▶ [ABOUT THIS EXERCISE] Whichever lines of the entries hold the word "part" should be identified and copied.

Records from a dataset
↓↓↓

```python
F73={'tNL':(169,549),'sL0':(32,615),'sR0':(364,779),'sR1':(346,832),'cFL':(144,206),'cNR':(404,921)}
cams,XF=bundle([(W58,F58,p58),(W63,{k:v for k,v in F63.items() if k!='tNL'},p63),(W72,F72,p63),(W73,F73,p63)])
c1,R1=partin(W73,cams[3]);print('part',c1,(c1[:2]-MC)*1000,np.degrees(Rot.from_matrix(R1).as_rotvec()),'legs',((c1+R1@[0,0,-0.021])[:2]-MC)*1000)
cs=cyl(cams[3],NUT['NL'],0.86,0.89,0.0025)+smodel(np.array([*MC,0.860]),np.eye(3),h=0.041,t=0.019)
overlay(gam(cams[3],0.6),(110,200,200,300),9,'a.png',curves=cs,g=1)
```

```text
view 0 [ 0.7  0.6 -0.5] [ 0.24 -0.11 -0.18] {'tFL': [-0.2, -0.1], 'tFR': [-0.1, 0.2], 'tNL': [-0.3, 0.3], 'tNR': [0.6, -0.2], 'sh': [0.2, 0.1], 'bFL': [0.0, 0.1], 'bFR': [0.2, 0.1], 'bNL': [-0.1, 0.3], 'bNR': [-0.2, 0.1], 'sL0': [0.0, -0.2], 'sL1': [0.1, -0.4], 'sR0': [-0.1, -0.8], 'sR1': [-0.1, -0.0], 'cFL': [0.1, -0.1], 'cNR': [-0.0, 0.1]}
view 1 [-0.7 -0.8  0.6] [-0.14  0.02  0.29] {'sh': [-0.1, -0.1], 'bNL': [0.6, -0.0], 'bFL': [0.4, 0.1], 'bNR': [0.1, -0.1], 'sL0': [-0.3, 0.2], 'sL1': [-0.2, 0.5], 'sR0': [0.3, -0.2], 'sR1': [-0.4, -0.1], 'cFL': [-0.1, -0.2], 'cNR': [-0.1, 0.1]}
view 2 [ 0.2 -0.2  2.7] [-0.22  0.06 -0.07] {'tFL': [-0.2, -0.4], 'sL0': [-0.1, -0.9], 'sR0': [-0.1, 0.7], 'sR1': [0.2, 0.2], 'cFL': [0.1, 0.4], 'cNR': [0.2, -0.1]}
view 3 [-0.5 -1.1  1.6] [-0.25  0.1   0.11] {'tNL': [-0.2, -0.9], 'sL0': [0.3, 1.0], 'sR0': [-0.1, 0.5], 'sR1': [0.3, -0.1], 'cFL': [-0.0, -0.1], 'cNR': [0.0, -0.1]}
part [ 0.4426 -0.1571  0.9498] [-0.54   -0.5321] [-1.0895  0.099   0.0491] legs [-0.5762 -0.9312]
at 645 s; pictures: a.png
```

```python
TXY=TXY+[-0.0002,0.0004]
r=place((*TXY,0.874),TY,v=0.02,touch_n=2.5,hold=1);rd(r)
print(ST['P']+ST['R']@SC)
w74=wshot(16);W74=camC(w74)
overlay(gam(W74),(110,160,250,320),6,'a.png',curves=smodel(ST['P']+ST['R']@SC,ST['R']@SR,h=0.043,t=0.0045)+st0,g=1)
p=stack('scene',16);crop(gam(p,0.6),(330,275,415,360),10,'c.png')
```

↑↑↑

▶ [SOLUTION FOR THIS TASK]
c1,R1=partin(W73,cams[3]);print('part',c1,(c1[:2]-MC)*1000,np.degrees(Rot.from_matrix(R1).as_rotvec()),'legs',((c1+R1@[0,0,-0.021])[:2]-MC)*1000)
part [ 0.4426 -0.1571  0.9498] [-0.54   -0.5321] [-1.0895  0.099   0.0491] legs [-0.5762 -0.9312]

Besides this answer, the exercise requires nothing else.